To our best acknowledgement, this is the first paper investigating the role of integrin and how it regulates macrophage M2 polarization in kidneys of hyperuricemia-related CKD. Hyperuricemia-related, especially hyperuricemia-induced CKD is relatively less studied, due to long time and difficulty when modeling. We firstly fed mice with potassium oxonate only at high dose (4.8g/kg) for up to 14 weeks with the purpose of establishing uric acid-induced CKD, but only found moderately increased serum uric acid (1.5-2 times of baseline) and almost unchanged kidney tissue histology. Urate oxidase-knockout mouse is an optimal option, but low survival greatly limited experiment feasibility and reproducibility(Lu et al., 2018; Zhao et al., 2022). Not only signal pathway ITGAM regulates, how ITGAM mediates cell-cell or ECM-cell cross-talk is also potential mechanism of great meaning to be further explored.

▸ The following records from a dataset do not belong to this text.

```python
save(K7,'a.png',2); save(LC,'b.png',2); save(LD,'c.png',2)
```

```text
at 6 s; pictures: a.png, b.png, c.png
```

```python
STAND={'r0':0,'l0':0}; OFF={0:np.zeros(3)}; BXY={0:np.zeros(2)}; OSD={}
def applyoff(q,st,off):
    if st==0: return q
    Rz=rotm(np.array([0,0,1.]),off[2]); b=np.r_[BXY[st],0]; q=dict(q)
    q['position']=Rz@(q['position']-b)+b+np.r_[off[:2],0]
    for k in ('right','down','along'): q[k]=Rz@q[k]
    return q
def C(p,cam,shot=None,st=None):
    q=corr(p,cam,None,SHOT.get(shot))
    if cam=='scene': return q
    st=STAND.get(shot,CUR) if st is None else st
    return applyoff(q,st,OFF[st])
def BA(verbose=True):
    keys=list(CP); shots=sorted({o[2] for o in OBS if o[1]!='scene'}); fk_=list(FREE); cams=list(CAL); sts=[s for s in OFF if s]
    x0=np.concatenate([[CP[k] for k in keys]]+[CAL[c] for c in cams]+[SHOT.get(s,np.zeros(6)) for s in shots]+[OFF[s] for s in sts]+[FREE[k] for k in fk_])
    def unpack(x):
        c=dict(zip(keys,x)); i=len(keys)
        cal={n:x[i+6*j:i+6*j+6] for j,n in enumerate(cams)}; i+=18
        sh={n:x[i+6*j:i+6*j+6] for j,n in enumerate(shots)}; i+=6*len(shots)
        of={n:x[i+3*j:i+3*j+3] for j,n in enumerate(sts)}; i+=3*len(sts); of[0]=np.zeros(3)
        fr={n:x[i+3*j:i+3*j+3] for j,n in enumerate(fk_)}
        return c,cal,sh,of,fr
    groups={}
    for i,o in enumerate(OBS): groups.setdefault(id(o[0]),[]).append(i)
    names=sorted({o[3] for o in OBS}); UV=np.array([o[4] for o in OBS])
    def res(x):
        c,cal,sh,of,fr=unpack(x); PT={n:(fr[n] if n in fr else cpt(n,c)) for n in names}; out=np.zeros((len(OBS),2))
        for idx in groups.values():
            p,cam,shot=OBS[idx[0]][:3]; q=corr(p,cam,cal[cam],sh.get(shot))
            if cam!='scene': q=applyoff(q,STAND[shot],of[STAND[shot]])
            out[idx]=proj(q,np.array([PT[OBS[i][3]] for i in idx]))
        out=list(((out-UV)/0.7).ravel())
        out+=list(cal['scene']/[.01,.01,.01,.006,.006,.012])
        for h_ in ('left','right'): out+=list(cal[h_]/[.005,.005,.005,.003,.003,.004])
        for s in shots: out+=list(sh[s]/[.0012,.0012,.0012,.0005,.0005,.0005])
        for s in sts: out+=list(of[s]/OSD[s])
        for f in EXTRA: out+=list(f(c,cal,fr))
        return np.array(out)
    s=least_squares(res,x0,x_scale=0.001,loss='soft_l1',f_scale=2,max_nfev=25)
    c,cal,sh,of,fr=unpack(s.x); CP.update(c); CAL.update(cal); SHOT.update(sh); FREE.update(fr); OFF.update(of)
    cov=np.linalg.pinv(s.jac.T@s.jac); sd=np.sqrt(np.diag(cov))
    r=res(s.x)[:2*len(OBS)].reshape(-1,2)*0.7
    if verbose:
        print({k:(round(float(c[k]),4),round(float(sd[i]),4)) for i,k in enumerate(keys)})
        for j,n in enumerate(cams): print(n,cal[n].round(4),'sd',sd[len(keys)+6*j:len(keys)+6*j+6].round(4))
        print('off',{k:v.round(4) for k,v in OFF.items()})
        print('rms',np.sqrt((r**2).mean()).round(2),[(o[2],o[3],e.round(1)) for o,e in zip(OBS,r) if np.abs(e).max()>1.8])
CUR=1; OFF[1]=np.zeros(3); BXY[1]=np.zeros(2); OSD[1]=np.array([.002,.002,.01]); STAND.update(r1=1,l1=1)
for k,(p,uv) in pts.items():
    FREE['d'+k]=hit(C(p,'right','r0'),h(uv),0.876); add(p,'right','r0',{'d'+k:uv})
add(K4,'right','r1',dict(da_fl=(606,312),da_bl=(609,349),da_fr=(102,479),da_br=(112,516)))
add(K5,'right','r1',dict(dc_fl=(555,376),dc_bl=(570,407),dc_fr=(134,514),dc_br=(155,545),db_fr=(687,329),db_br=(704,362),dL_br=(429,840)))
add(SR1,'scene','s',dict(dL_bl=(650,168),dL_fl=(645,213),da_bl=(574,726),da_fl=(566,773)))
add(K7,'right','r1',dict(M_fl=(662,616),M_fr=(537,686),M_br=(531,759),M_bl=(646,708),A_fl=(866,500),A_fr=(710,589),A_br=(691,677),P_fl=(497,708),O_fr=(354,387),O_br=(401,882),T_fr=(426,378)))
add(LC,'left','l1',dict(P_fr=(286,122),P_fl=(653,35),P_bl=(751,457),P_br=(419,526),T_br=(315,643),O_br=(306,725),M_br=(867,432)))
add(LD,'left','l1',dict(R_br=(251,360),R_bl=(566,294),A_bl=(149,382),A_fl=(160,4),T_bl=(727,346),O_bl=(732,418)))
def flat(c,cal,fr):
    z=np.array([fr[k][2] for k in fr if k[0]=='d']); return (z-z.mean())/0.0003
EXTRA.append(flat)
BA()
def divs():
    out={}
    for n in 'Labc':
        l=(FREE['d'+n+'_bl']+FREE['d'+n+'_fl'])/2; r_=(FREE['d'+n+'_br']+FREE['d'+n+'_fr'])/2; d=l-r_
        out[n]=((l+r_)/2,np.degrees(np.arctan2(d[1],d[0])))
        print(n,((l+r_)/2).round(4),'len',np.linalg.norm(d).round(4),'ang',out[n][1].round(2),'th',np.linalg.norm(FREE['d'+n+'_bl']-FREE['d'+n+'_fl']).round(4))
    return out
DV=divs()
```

In summary, macrophage integrin ITGAM might play the vital role in mediating kidney fibrosis in hyperuricemia-related CKD through activating its downstream pathway FAK/Akt1/β-catenin and promoting macrophage M2 polarization. This finding provides new insight into the prevention and treatment of kidney fibrosis induced by uric acid, and acts as potential therapeutic target, although more well-designed studies are needed to verify further mechanisms.